Mit den Füßen über den Boden schleifend, hatte sich Jason langsam bis zum Abgrund vorgetastet. Nun hingen seine Zehen über dessen Rand. Dieses Gefühl machte ihn schwindelig. Die von unten heraufströmende kalte, salzige Luft strich über seine Haut und ließ ihn frösteln.

Abgrund ... Jason dachte über dieses Furcht einflößende Wort nach, das an eine dunkle und gewaltige, grundlose Leere denken ließ, an eine unendlich tiefe Schlucht.

In Wirklichkeit war er sich nicht sicher, ob das hier wirklich so schlimm war. Sie hatten ihre einzige Lichtquelle verloren, bevor sie das, was vor ihnen lag, hatten untersuchen können.

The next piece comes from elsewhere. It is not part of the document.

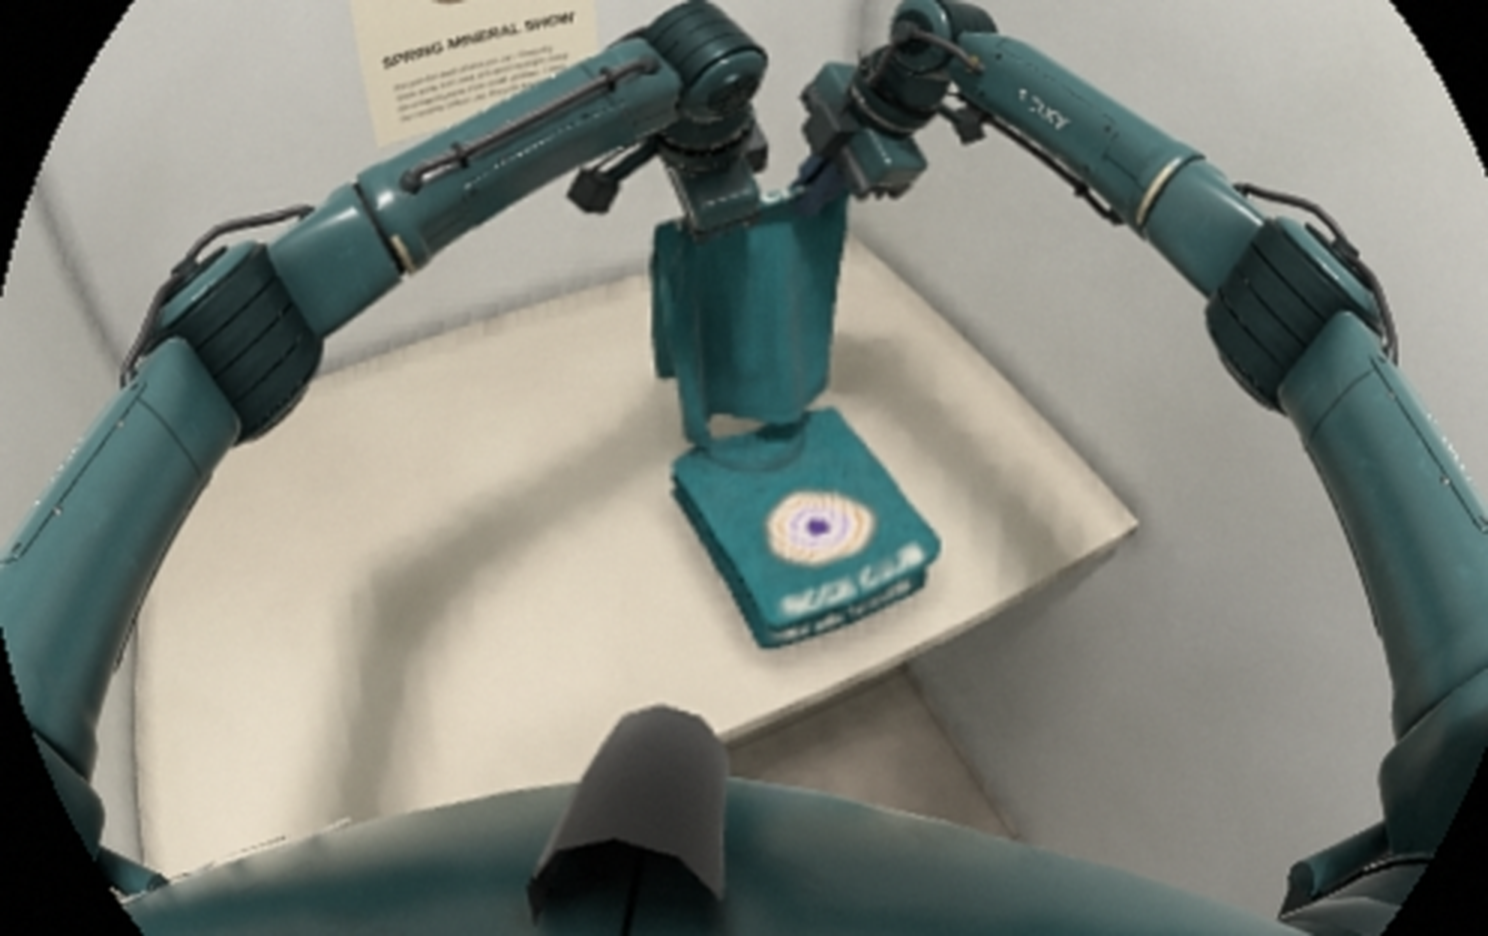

Wenn nur dieser Luftzug nicht entstanden wäre, wenn sie etwas gehabt hätten, was heller leuchtete als die Kerzen!

Eine andere Art von Licht. Vielleicht hatten sie die ja.

Jasons Finger schlossen sich um die Holzschachtel, die er in der Tasche trug. Die Schachtel mit den Erdlicht-Kügelchen.

In der dunklen Höhle leuchtet das Erdlicht wie Gold ...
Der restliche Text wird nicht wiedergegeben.